O CineEco, que este ano se inspira nos temas abordados na Encíclica do Papa Francisco, - “Laudato Si, Sobre o Cuidado da Casa Comum”, relativa às questões ambientais, decorre até ao próximo sábado, dia 17, data em que se conhecerão os filmes vencedores.

Alterações Climáticas em debate no CineEco

A antecipar a cerimónia de encerramento do CineEco, que se realiza às 21h30, vai ter lugar, a partir das 14h30, no CISE – Centro de Interpretação da Serra da Estrela, a Conferência Nacional Sobre Alterações Climáticas.

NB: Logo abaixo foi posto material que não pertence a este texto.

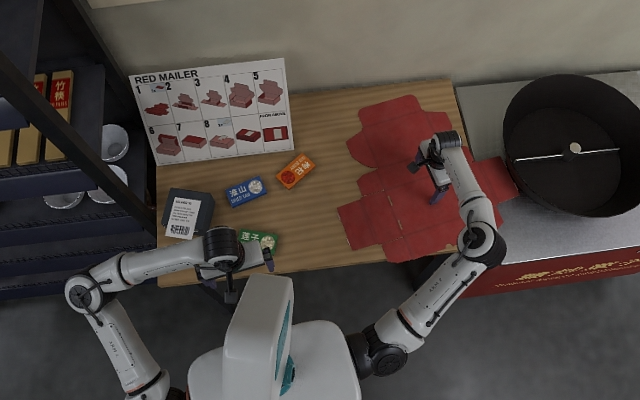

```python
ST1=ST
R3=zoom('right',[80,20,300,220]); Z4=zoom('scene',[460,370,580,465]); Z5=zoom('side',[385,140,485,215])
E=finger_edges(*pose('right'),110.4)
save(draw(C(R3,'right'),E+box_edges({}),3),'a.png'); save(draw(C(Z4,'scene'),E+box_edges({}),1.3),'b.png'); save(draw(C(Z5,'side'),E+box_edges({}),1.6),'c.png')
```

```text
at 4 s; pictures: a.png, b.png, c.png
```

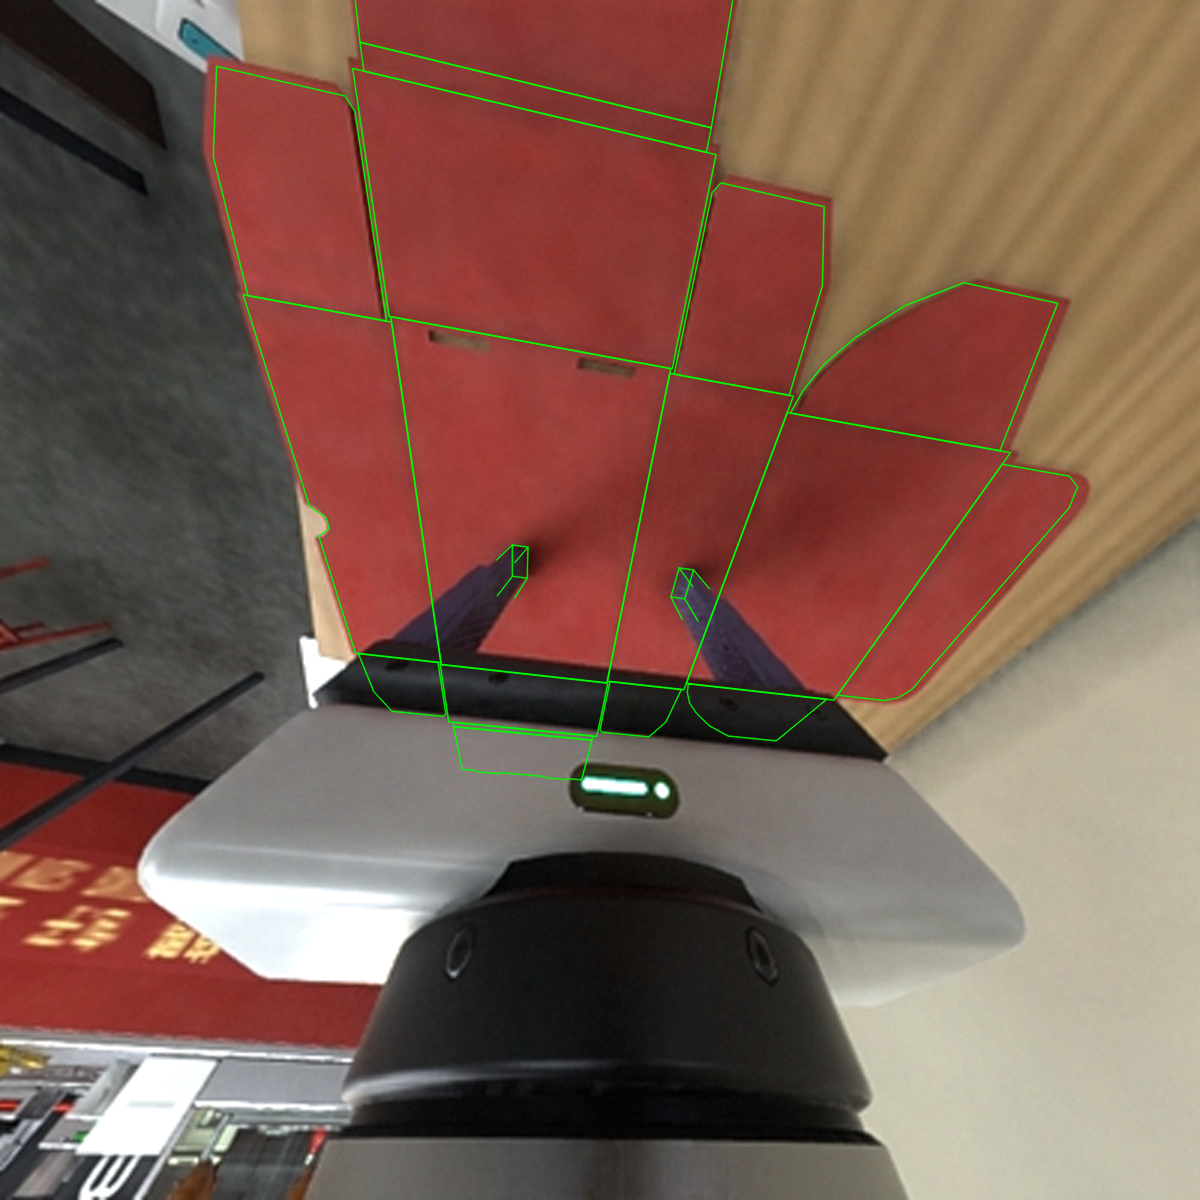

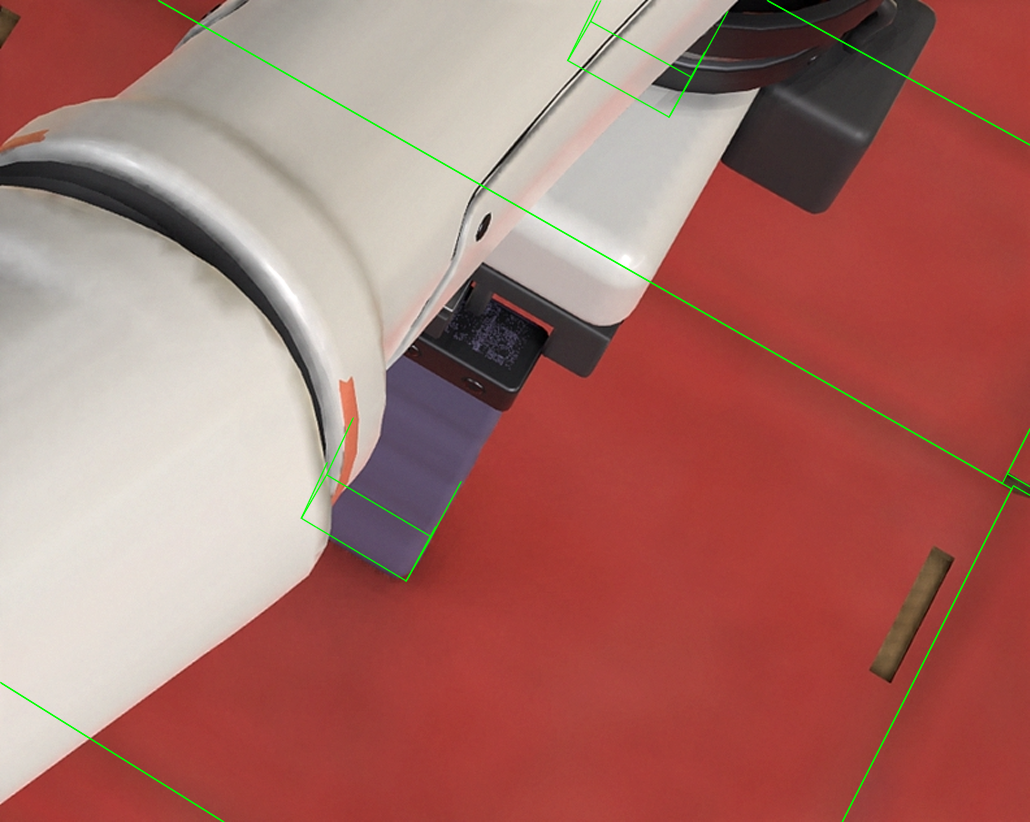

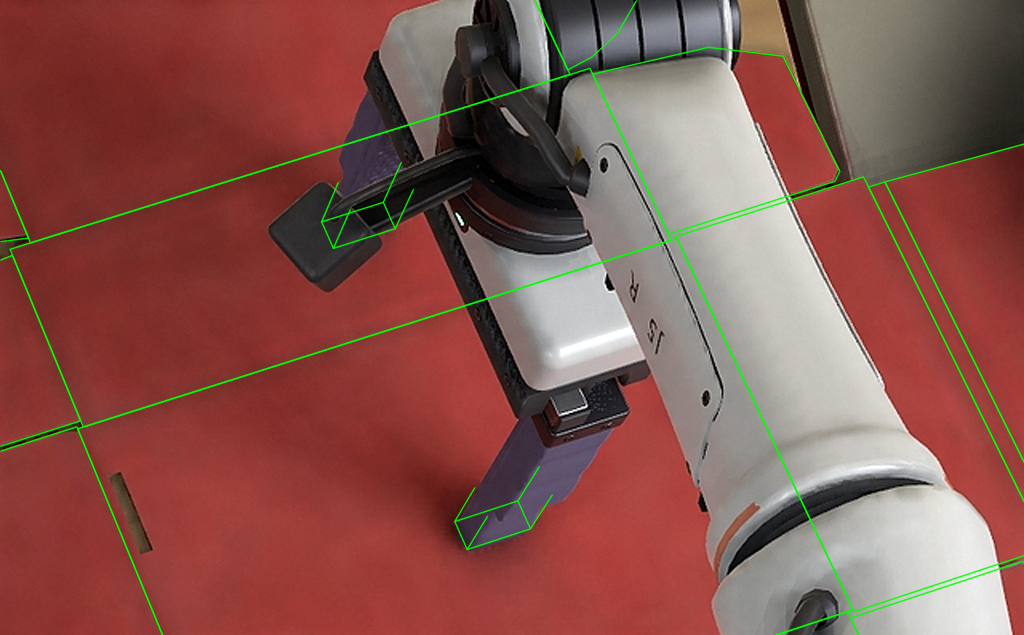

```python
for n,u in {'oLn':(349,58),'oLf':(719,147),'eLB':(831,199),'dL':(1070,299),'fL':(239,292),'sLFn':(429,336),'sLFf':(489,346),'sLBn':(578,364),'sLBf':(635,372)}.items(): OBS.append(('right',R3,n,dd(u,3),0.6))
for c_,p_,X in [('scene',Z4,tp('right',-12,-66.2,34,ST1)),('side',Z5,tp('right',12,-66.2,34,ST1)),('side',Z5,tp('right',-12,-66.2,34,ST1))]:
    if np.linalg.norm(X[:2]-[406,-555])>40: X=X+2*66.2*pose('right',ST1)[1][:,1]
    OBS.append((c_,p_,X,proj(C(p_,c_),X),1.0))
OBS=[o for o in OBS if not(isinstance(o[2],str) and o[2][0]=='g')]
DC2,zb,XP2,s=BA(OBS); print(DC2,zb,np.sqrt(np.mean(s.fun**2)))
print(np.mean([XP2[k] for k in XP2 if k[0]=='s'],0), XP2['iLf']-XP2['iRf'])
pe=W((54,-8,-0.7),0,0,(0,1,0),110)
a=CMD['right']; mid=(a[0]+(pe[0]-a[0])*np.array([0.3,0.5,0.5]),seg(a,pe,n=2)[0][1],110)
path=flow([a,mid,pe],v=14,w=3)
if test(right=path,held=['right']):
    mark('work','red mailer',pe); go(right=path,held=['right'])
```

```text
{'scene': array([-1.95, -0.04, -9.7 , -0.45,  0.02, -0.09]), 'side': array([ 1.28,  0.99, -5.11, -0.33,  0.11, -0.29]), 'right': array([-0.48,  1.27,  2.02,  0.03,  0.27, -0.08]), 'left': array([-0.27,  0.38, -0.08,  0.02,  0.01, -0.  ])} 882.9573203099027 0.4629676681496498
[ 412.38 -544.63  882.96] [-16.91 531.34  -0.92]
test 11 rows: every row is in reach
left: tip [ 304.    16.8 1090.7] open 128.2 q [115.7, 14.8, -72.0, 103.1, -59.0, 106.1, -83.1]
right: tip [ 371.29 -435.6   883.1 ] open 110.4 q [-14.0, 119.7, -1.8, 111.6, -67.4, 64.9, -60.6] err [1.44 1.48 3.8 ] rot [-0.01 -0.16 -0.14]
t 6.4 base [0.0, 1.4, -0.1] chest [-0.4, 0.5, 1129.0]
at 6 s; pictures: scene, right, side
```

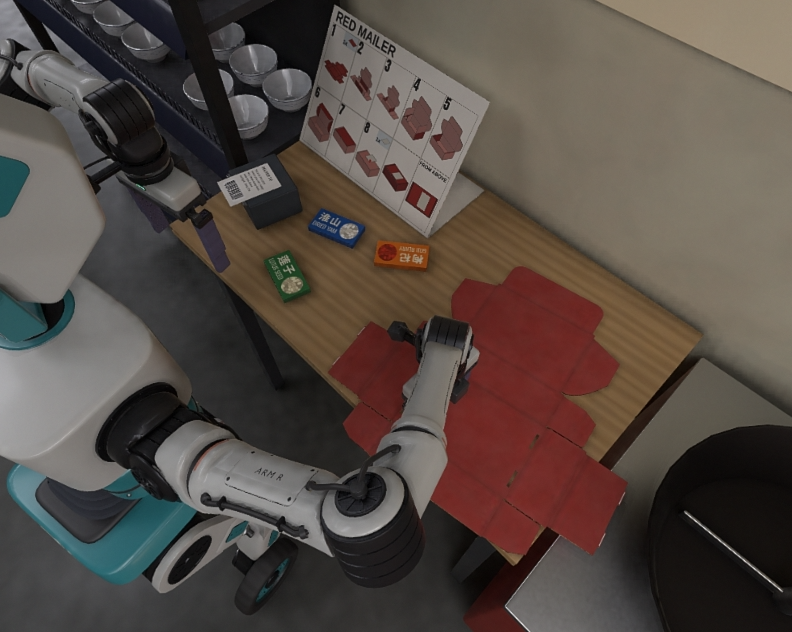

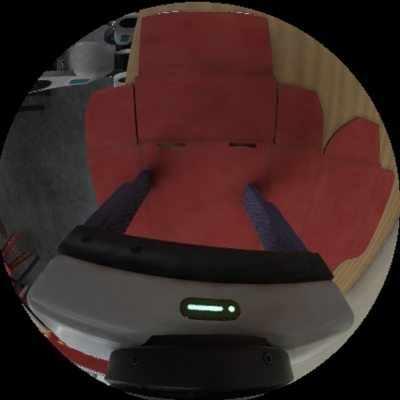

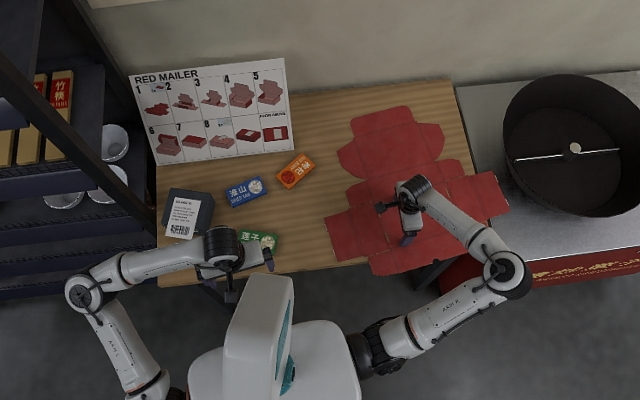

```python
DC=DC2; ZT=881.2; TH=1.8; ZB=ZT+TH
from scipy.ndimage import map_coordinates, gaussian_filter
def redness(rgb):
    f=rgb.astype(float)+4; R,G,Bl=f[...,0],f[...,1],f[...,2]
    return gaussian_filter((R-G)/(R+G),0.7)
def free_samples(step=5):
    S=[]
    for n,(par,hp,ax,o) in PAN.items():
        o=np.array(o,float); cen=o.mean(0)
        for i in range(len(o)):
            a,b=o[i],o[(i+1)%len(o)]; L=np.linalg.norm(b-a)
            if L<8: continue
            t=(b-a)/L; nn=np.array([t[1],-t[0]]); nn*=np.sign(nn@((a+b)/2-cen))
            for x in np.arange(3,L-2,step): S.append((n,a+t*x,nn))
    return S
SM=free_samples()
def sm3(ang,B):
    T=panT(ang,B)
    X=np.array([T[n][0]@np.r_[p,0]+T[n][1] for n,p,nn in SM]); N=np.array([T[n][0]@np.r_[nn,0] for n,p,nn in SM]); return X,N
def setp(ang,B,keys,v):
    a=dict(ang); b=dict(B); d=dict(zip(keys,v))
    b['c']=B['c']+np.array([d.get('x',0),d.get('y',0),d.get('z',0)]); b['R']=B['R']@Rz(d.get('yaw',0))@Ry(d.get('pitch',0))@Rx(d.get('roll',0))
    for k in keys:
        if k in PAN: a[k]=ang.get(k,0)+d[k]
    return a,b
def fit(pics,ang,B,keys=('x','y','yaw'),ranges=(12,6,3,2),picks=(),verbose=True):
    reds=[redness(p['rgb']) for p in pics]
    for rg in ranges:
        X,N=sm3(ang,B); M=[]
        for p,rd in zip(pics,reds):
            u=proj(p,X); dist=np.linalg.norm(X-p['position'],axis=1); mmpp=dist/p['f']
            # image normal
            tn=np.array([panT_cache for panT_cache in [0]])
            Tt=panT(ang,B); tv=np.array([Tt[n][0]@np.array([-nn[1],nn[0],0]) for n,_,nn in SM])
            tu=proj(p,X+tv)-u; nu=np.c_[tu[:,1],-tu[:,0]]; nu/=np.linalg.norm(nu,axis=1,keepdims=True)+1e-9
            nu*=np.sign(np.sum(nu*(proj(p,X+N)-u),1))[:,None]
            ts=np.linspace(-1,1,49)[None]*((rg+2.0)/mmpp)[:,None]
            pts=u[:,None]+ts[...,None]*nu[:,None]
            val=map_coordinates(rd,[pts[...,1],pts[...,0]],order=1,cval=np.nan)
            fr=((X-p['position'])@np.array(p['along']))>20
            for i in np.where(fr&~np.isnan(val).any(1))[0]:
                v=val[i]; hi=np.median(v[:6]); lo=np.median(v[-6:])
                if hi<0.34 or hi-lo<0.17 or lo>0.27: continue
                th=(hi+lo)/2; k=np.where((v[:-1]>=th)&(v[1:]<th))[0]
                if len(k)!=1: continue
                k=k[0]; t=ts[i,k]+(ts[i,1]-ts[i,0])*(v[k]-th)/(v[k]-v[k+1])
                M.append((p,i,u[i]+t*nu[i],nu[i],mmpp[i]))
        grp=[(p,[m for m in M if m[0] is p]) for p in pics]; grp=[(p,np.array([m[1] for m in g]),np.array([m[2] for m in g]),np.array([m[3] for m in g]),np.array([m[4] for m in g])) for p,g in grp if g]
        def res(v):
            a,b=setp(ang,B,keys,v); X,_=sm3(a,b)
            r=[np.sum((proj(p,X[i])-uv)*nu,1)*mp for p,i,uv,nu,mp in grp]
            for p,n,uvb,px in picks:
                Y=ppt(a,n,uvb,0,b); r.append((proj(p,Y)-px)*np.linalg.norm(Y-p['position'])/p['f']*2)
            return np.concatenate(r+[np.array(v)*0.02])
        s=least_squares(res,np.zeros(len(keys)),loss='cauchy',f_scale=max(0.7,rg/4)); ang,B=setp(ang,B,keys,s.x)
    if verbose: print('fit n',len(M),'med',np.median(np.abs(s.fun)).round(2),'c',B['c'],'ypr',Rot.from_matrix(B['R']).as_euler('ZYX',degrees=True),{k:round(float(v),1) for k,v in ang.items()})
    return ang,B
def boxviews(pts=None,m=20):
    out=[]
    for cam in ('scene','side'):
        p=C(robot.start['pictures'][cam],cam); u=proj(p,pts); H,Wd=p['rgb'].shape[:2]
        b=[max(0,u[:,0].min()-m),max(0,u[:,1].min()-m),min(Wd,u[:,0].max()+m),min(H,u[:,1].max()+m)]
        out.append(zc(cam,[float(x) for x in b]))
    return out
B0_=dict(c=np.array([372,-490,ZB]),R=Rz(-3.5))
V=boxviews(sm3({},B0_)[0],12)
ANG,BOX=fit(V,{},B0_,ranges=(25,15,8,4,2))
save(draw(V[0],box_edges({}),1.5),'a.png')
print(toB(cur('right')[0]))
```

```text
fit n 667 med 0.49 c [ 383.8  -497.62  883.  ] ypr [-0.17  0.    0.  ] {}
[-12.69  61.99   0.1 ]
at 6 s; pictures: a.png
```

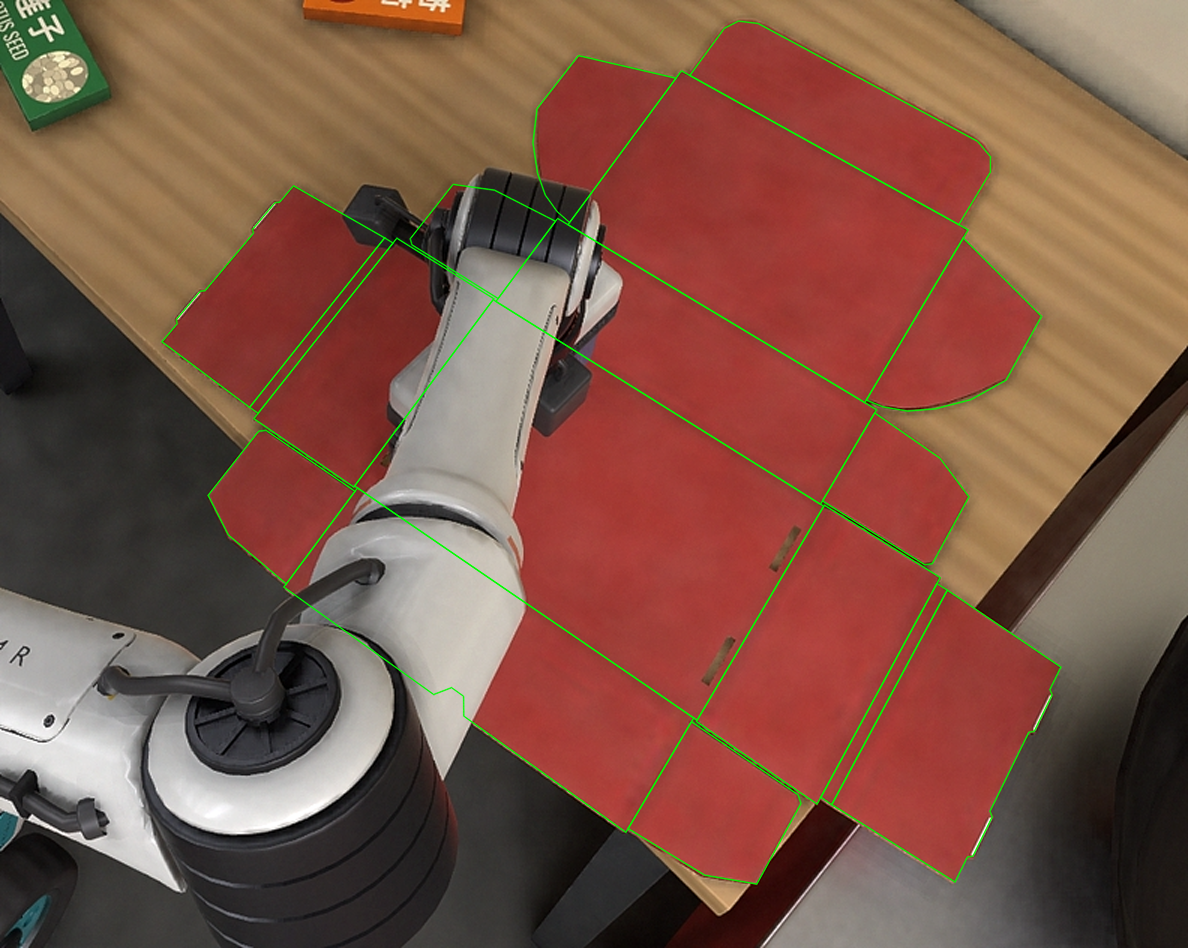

A conferência contará com as intervenções de Francisco Ferreira (Quercus), Manuel Felício (Bispo da Guarda) e Filipe Duarte Santos (Faculdade de Ciências da Universidade de Lisboa), sendo moderada por Francisco Teixeira (Agência Portuguesa de Ambiente – APA).
Portugal é um dos países que terá impactes significativos decorrentes das alterações climáticas, desde a subida do nível do mar, que afectará os municípios do litoral, ao aumento da temperatura e à maior frequência e intensidade de cheias e secas. Em resposta a esta problemática, no âmbito do projecto ClimAdaPT.Local, estão a desenvolver-se Estratégias Municipais de Adaptação às Alterações Climáticas em 26 municípios portugueses, entre os quais Seia. Partindo destes pressupostos, entende-se que o CineEco, como único festival de cinema em Portugal dedicado à temática ambiental, possa dar o seu contributo para a reflexão que se impõe no debate sobre ambiente e alterações climáticas.